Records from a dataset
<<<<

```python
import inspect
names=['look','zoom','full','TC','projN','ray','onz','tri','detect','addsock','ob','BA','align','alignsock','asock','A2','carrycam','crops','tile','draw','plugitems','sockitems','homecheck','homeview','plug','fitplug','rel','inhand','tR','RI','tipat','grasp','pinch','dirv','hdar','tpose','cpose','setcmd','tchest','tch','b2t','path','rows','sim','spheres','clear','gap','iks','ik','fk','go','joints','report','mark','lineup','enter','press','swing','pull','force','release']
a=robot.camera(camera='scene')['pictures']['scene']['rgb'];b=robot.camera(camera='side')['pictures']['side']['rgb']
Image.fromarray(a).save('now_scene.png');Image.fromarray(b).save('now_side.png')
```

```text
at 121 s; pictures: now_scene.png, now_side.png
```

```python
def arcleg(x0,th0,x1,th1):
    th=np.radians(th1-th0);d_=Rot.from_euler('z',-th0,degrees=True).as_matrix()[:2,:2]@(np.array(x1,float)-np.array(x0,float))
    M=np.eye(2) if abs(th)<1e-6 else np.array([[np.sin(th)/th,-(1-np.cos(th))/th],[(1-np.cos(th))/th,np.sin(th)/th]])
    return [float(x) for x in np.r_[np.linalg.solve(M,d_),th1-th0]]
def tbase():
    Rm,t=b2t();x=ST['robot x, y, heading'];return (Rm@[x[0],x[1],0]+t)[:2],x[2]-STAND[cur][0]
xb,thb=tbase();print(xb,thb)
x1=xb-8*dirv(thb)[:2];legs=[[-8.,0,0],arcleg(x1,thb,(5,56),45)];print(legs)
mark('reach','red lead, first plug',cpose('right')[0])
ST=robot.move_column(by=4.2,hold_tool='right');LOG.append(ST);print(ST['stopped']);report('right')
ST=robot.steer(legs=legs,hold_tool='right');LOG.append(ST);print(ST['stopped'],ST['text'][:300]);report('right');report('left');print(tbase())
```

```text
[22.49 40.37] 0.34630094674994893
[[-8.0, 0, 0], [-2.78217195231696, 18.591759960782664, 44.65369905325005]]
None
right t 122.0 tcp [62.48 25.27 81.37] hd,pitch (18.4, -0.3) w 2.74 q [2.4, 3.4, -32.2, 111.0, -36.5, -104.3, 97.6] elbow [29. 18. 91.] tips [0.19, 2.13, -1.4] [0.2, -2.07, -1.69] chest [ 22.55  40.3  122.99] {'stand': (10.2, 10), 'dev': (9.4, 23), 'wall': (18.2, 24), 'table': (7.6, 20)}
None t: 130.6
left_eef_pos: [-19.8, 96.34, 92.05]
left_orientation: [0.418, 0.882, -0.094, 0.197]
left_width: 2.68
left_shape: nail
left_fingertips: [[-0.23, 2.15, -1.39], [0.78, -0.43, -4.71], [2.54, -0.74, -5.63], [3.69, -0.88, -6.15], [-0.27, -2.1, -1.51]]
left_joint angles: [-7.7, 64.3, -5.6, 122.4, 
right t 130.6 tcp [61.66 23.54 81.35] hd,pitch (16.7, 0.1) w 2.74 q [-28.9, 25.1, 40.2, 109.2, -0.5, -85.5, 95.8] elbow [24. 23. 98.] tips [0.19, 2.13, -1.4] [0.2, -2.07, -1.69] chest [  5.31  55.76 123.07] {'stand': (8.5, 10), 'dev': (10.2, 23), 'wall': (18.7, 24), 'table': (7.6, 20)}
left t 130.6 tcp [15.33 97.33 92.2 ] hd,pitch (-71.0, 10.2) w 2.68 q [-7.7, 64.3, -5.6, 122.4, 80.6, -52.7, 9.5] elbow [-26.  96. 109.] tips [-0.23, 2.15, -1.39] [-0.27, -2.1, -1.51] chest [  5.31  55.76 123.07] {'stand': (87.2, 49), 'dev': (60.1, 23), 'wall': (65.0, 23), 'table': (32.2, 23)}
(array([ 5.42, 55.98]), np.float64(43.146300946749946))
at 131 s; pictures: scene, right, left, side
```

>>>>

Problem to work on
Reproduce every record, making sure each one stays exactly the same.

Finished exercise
```python
import inspect
names=['look','zoom','full','TC','projN','ray','onz','tri','detect','addsock','ob','BA','align','alignsock','asock','A2','carrycam','crops','tile','draw','plugitems','sockitems','homecheck','homeview','plug','fitplug','rel','inhand','tR','RI','tipat','grasp','pinch','dirv','hdar','tpose','cpose','setcmd','tchest','tch','b2t','path','rows','sim','spheres','clear','gap','iks','ik','fk','go','joints','report','mark','lineup','enter','press','swing','pull','force','release']
a=robot.camera(camera='scene')['pictures']['scene']['rgb'];b=robot.camera(camera='side')['pictures']['side']['rgb']
Image.fromarray(a).save('now_scene.png');Image.fromarray(b).save('now_side.png')
```

```text
at 121 s; pictures: now_scene.png, now_side.png
```

```python
def arcleg(x0,th0,x1,th1):
    th=np.radians(th1-th0);d_=Rot.from_euler('z',-th0,degrees=True).as_matrix()[:2,:2]@(np.array(x1,float)-np.array(x0,float))
    M=np.eye(2) if abs(th)<1e-6 else np.array([[np.sin(th)/th,-(1-np.cos(th))/th],[(1-np.cos(th))/th,np.sin(th)/th]])
    return [float(x) for x in np.r_[np.linalg.solve(M,d_),th1-th0]]
def tbase():
    Rm,t=b2t();x=ST['robot x, y, heading'];return (Rm@[x[0],x[1],0]+t)[:2],x[2]-STAND[cur][0]
xb,thb=tbase();print(xb,thb)
x1=xb-8*dirv(thb)[:2];legs=[[-8.,0,0],arcleg(x1,thb,(5,56),45)];print(legs)
mark('reach','red lead, first plug',cpose('right')[0])
ST=robot.move_column(by=4.2,hold_tool='right');LOG.append(ST);print(ST['stopped']);report('right')
ST=robot.steer(legs=legs,hold_tool='right');LOG.append(ST);print(ST['stopped'],ST['text'][:300]);report('right');report('left');print(tbase())
```

```text
[22.49 40.37] 0.34630094674994893
[[-8.0, 0, 0], [-2.78217195231696, 18.591759960782664, 44.65369905325005]]
None
right t 122.0 tcp [62.48 25.27 81.37] hd,pitch (18.4, -0.3) w 2.74 q [2.4, 3.4, -32.2, 111.0, -36.5, -104.3, 97.6] elbow [29. 18. 91.] tips [0.19, 2.13, -1.4] [0.2, -2.07, -1.69] chest [ 22.55  40.3  122.99] {'stand': (10.2, 10), 'dev': (9.4, 23), 'wall': (18.2, 24), 'table': (7.6, 20)}
None t: 130.6
left_eef_pos: [-19.8, 96.34, 92.05]
left_orientation: [0.418, 0.882, -0.094, 0.197]
left_width: 2.68
left_shape: nail
left_fingertips: [[-0.23, 2.15, -1.39], [0.78, -0.43, -4.71], [2.54, -0.74, -5.63], [3.69, -0.88, -6.15], [-0.27, -2.1, -1.51]]
left_joint angles: [-7.7, 64.3, -5.6, 122.4, 
right t 130.6 tcp [61.66 23.54 81.35] hd,pitch (16.7, 0.1) w 2.74 q [-28.9, 25.1, 40.2, 109.2, -0.5, -85.5, 95.8] elbow [24. 23. 98.] tips [0.19, 2.13, -1.4] [0.2, -2.07, -1.69] chest [  5.31  55.76 123.07] {'stand': (8.5, 10), 'dev': (10.2, 23), 'wall': (18.7, 24), 'table': (7.6, 20)}
left t 130.6 tcp [15.33 97.33 92.2 ] hd,pitch (-71.0, 10.2) w 2.68 q [-7.7, 64.3, -5.6, 122.4, 80.6, -52.7, 9.5] elbow [-26.  96. 109.] tips [-0.23, 2.15, -1.39] [-0.27, -2.1, -1.51] chest [  5.31  55.76 123.07] {'stand': (87.2, 49), 'dev': (60.1, 23), 'wall': (65.0, 23), 'table': (32.2, 23)}
(array([ 5.42, 55.98]), np.float64(43.146300946749946))
at 131 s; pictures: scene, right, left, side
```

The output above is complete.